Journal of Management Inquiry
- Discipline: Management
- Language: English
- Edited by: Richard W. Stackman, Pablo Martin de Holan

Publication details
- History: 1992-present
- Publisher: SAGE Publications
- Frequency: Quarterly
- Impact factor: 3.1 (2022)

Standard abbreviations
- ISO 4: J. Manag. Inq.

Indexing
- ISSN: 1056-4926 (print) 1552-6542 (web)
- LCCN: 92644038
- OCLC no.: 23725363

Links
- Journal homepage; Online access; Online archive;

= Journal of Management Inquiry =

The Journal of Management Inquiry is a quarterly peer-reviewed academic journal that publishes papers in the field of management with an emphasis on qualitative research, inductive reasoning and "non-traditional" research, and thought-provoking articles meant to generate academic conversations in their field. The journal's editors-in-chief are Richard W. Stackman (University of San Francisco) and Pablo Martin De Holan (HEC Paris). It was established in 1992 and is currently published by SAGE Publications. It is the official journal of the Western Academy of Management, an independent affiliate of the Academy of Management.

==Sections==
The journal has five regular sections:

"Generative Curiosity", which introduces ideas with the aim to encourage further scholarly interest, conversation, and collaboration;

"Non-traditional Research" which publishes alternative theoretical frameworks and views, methods, and data sources;

"Dialogues" which publishes academic conversations on current topics on Organization and Management Theory;

"Provocations & Provocateurs", offering insights through the use of alternative modes of expression whose common theme is to be outside the generally accepted boundaries of the field; and

"Six Degrees" is a section that explores the collaborations that have produced seminal contributions to management in a podcast format.
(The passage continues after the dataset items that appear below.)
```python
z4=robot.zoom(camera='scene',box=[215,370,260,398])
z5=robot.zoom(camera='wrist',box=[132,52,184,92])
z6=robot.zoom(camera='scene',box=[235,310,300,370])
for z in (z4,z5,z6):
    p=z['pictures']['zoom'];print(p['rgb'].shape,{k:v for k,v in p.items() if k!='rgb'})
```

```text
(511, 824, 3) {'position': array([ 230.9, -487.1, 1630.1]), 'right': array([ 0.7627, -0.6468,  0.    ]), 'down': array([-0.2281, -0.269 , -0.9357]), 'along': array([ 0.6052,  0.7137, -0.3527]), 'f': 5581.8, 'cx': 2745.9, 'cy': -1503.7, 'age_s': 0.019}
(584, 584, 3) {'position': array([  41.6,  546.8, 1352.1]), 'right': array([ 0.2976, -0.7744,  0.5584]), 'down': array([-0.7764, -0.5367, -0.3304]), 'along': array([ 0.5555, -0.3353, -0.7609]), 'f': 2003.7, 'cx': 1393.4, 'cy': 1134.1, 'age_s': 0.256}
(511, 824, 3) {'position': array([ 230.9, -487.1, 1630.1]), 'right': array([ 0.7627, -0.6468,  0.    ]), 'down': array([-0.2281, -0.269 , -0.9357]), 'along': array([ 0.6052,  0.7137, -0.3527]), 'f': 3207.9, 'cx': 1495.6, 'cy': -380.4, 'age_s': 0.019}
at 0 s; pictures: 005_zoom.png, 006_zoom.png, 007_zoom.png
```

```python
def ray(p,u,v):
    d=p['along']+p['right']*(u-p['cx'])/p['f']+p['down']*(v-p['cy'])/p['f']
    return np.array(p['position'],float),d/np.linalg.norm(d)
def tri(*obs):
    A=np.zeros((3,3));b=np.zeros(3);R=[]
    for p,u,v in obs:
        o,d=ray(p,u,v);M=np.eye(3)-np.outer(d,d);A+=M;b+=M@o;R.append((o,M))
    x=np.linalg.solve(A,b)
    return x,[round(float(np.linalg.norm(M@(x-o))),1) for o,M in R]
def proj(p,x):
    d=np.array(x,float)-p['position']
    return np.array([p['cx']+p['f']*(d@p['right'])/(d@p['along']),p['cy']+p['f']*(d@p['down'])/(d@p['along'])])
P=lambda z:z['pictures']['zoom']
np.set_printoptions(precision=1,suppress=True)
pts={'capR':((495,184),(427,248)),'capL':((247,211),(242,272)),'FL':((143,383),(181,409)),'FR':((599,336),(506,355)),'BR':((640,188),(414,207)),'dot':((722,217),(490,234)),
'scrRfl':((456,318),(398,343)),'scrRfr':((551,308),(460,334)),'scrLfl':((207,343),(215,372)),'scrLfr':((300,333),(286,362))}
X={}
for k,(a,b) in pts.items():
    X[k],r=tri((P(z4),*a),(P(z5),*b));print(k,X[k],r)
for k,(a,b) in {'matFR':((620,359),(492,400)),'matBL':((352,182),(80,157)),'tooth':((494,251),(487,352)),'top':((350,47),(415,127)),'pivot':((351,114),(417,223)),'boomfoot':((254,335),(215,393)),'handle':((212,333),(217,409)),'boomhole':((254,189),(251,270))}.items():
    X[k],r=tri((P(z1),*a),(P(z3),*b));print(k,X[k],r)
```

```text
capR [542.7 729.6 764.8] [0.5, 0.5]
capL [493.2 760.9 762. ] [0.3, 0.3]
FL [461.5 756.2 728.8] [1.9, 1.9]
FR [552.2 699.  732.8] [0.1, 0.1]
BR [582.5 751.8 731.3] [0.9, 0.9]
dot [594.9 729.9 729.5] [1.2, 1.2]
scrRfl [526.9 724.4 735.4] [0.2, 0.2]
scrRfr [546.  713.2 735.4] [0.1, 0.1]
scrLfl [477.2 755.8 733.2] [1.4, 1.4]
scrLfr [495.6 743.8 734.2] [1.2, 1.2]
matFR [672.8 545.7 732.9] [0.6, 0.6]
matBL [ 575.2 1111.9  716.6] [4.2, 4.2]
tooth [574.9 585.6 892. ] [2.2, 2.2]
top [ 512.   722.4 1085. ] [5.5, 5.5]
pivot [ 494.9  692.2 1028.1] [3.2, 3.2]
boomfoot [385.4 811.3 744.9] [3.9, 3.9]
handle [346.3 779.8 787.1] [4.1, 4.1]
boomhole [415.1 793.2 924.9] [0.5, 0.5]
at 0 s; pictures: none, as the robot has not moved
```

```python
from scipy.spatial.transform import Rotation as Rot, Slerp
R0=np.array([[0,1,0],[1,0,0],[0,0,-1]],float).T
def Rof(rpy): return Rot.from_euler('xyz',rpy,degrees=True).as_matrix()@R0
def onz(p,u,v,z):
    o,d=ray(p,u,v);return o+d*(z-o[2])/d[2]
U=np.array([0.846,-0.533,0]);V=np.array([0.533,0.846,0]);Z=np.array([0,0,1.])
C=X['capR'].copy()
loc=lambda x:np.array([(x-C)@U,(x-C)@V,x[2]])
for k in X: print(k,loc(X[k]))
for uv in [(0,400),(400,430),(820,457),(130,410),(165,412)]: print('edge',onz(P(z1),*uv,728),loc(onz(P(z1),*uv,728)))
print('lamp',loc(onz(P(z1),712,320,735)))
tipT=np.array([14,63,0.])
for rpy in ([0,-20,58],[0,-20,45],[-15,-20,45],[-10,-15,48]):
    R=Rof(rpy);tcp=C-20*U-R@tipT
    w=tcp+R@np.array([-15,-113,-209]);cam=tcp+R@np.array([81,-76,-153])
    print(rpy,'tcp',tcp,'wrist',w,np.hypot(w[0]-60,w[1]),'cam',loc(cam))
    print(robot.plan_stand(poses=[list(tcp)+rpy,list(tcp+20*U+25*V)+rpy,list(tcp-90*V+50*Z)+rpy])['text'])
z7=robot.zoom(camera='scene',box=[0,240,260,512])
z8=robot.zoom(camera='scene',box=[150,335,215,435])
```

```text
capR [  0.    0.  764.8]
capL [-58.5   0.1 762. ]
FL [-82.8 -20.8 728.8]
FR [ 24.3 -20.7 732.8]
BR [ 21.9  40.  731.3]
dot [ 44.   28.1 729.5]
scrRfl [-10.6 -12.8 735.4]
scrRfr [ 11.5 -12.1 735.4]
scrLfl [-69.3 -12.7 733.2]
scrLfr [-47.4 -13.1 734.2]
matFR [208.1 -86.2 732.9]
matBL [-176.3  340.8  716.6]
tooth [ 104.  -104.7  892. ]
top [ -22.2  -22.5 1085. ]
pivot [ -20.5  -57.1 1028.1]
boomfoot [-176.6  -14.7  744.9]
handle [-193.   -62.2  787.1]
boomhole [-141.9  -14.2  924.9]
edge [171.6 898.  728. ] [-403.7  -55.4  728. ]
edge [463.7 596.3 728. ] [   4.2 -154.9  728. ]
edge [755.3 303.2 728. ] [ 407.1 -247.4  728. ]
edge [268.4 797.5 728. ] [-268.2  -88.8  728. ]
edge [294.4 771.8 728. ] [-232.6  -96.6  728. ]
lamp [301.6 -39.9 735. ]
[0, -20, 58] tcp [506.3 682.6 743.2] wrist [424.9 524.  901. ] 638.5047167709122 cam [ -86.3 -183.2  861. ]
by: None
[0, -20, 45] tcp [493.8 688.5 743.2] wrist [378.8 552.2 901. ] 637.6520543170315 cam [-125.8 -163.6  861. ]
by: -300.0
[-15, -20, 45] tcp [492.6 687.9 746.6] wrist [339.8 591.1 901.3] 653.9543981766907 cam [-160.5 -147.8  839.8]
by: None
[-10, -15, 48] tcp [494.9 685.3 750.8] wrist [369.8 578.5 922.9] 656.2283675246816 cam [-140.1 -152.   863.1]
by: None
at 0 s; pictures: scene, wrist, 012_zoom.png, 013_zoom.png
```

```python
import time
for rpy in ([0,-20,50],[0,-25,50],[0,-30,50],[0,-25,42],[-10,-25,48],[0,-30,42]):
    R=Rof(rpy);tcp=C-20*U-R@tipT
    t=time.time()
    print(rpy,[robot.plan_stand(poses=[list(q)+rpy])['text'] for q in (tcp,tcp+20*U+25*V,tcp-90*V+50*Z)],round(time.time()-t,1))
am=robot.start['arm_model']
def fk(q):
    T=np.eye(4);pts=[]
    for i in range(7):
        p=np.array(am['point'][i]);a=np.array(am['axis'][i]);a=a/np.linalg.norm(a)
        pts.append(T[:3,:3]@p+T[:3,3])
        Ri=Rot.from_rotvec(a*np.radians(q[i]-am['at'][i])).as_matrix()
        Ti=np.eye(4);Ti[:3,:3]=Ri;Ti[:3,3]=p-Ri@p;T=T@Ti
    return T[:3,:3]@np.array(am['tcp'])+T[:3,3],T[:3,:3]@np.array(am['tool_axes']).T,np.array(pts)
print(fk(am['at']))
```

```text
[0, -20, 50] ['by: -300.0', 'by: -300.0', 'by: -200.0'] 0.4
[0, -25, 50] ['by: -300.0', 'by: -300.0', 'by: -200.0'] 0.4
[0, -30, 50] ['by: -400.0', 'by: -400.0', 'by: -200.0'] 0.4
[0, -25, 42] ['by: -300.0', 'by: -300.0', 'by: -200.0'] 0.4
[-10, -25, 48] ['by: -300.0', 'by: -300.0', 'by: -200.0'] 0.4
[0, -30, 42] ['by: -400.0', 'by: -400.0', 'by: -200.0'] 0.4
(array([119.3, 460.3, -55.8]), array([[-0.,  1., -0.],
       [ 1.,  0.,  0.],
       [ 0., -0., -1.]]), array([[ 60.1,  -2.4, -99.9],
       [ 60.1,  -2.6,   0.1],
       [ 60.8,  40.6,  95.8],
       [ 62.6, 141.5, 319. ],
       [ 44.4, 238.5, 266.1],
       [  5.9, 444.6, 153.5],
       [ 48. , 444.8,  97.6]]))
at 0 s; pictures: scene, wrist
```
==Abstracting and indexing==
The journal is abstracted and indexed in Current Contents/Social & Behavioral Sciences, EBSCO databases, Scopus, and the Social Sciences Citation Index. According to the Journal Citation Reports, its 2022 impact factor is 3.1, and it is ranked 162nd out of 227 management journals. It is listed as an A journal in the Australian Business Deans Council ABDC journal quality list.